Он заставил себя посмотреть на Бельского.
Тот задрал седые брови. Зашевелился в кресле.
— Вот-так так…
— Если вы хотите, чтобы я ушёл, я, конечно, уйду сразу же, — Миша качнулся вперёд. — Вы только скажите.
— Ну нет, вы уж останьтесь, сделайте одолжение. Мне тоже любопытно, — Бельский потянулся за чашкой. Сделал глоток. — Научным руководителем даже… — он восхищённо ухмыльнулся. — А когда, если не секрет, началась ваша переписка? С Верой Кукушкиной?
— Не было переписки, — без колебаний покаялся Миша. — Вера пришла ко мне на приём, зубы лечить. Три года назад, с половиной. Она деньги дома забыла, я за неё внёс. Потом встретился с ней, чтобы отдать — в смысле, чтобы взять деньги у неё. Потом мы стали встречаться, — Миша обхватил чашку обеими руками. Его бил нервный озноб. — Ээээ… Извините, я никогда — я никому ещё никогда про это не рассказывал. Яааа — у меня — я женат…
— Но не на Вере Кукушкиной? — уточнил Бельский.
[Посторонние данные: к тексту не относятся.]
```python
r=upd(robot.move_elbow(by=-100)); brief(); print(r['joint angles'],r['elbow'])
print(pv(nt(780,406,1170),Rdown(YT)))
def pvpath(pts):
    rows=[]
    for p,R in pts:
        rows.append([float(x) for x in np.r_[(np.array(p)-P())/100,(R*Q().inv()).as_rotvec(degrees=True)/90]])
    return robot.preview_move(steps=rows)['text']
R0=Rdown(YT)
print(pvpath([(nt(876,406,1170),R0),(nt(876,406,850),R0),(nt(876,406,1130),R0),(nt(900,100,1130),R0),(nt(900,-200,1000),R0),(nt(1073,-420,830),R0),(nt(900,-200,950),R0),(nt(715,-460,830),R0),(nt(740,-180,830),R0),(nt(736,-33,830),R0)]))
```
— Нет, на другой, — Миша не заметил иронии. Он хотел договорить до конца. — В общем, мы встречались, ну, регулярно. Два месяца. Вера рассказала, что пишет у вас диссертацию. На тему трудной проблемы сознания. Она о философии много говорила. Каждый раз. Увлечённо говорила, было интересно слушать. Потом — это уже в феврале было — я поехал к ней после работы. Позвонил сначала — она точно была дома — мобильник я её потом в комнате нашёл. Я через полчаса к ней приехал домой, у меня ключи были. Захожу, а её нет нигде. Куда-то выбежала в пальто — потому что пальто не было на вешалке. А на полу её перчатки валяются. И рядом капли крови. Небольшие капли — если порез, то пара миллиметров в глубину, максимум. Или из носа, но тогда быстро очень капала, странно. Я ждал в комнате, но она не вернулась, и я ушёл, в общем. И после этого — то есть на этом… — Миша почувствовал влажный жар в глазах. Громко втянул сопли поглубже в нос. — Она как сквозь землю провалилась. Я звонил миллион раз — никто трубку не берёт. В окнах света не было тоже — я приходил туда всю весну. В квартиру не поднимался, но с улицы смотрел…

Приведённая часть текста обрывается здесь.